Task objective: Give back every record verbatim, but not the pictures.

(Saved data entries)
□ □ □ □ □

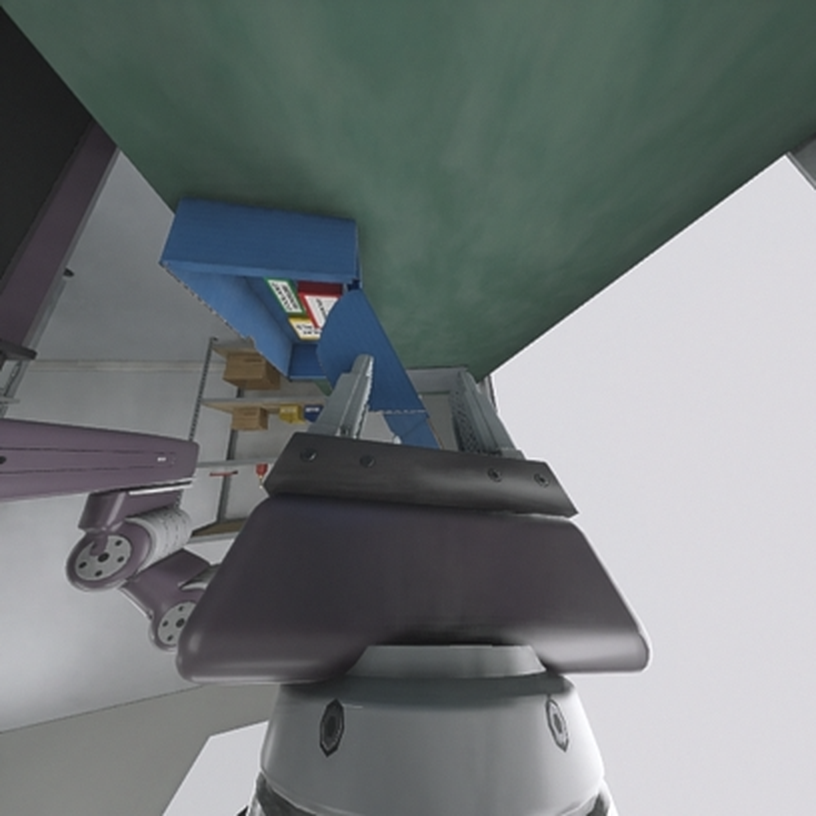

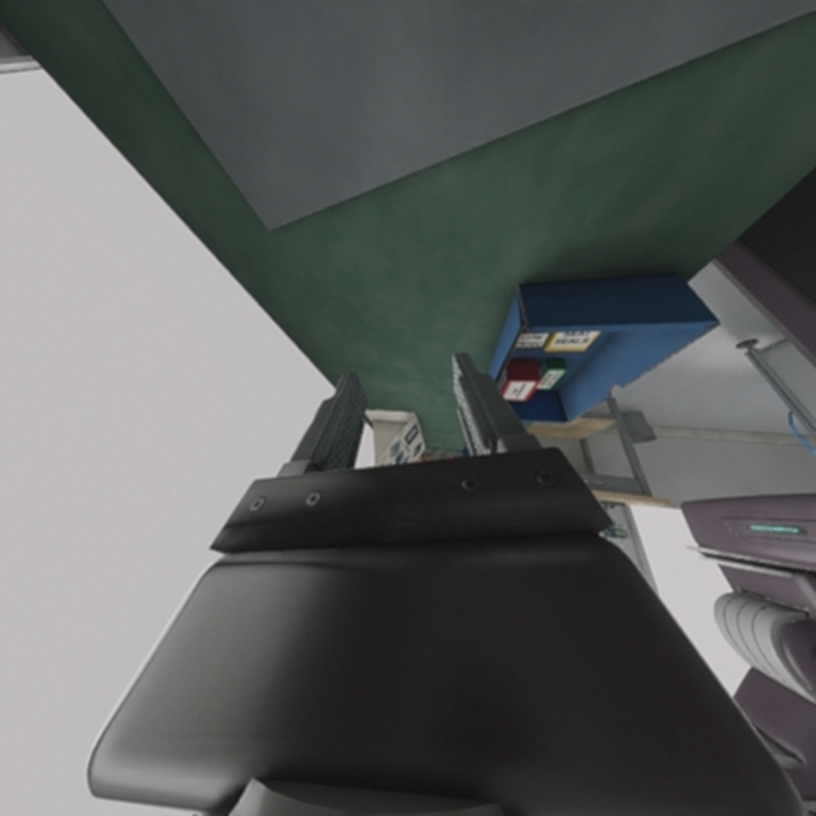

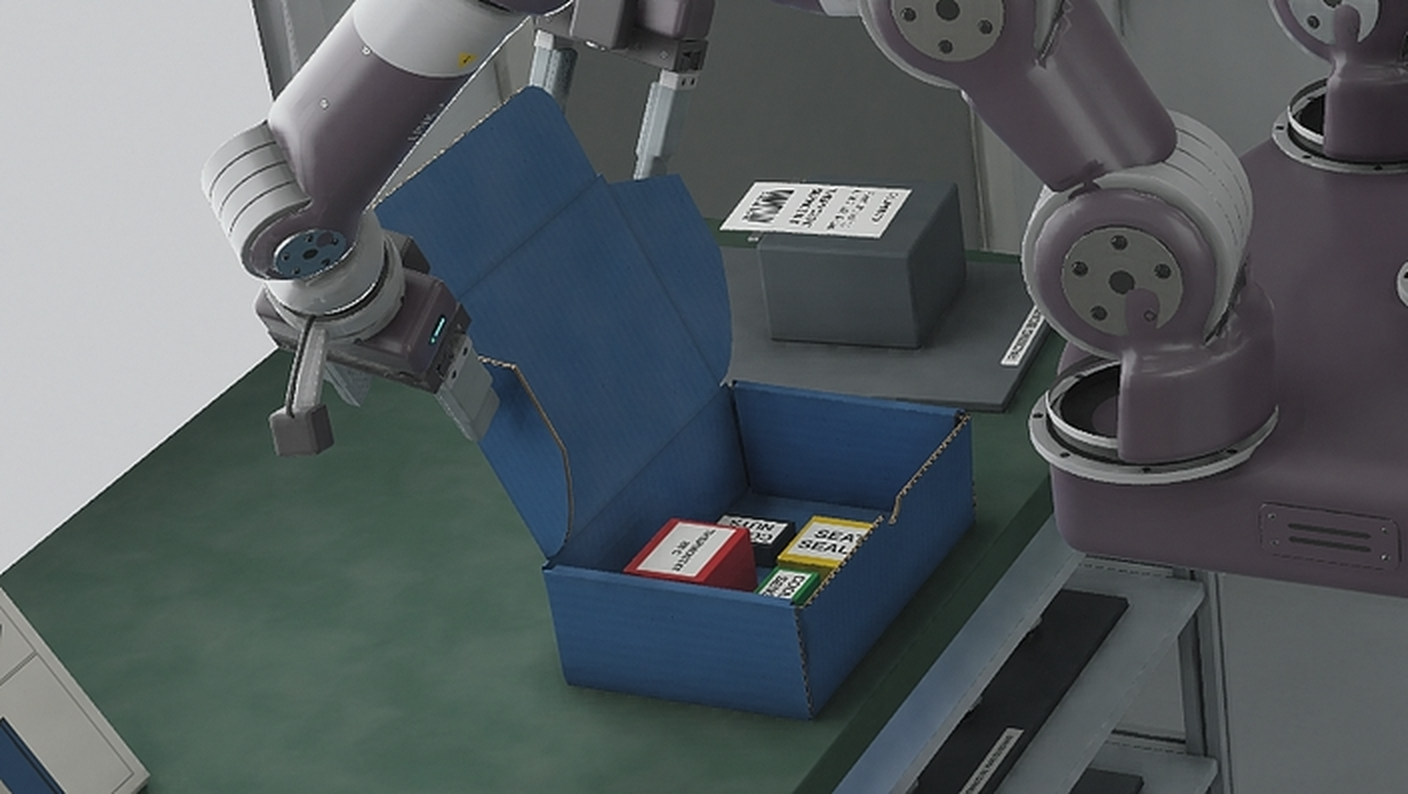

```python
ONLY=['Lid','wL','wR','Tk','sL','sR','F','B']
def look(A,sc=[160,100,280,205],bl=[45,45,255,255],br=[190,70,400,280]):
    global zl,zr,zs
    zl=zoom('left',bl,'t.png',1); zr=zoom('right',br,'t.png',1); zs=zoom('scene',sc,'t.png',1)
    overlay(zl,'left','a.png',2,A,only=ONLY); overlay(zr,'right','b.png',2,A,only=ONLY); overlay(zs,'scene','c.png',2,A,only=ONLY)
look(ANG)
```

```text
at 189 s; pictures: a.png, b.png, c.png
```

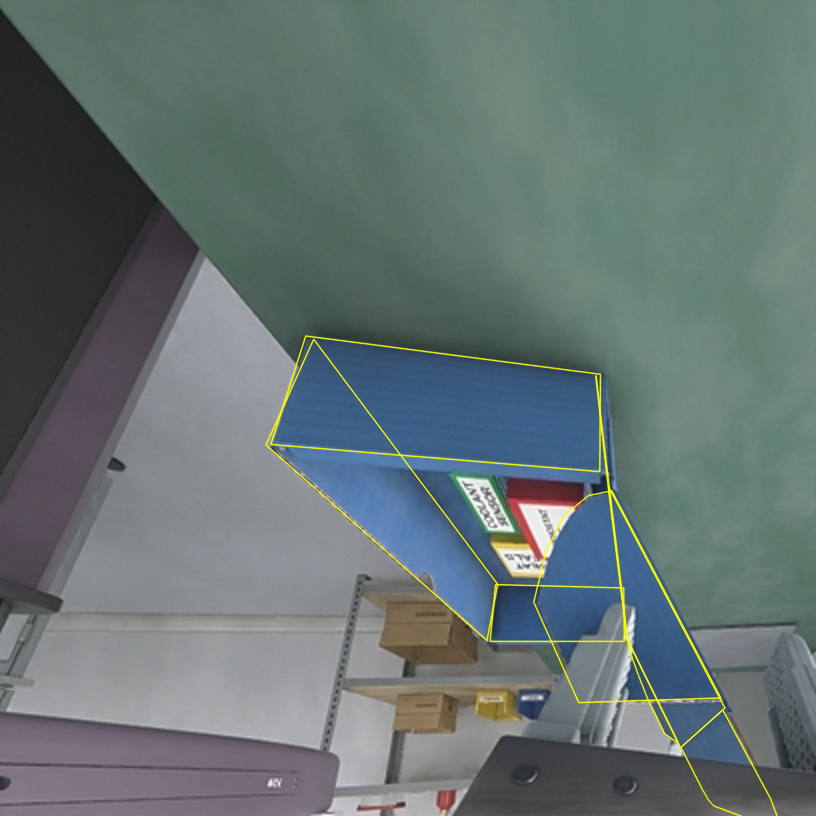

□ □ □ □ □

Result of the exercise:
```python
ONLY=['Lid','wL','wR','Tk','sL','sR','F','B']
def look(A,sc=[160,100,280,205],bl=[45,45,255,255],br=[190,70,400,280]):
    global zl,zr,zs
    zl=zoom('left',bl,'t.png',1); zr=zoom('right',br,'t.png',1); zs=zoom('scene',sc,'t.png',1)
    overlay(zl,'left','a.png',2,A,only=ONLY); overlay(zr,'right','b.png',2,A,only=ONLY); overlay(zs,'scene','c.png',2,A,only=ONLY)
look(ANG)
```

```text
at 189 s; pictures: a.png, b.png, c.png
```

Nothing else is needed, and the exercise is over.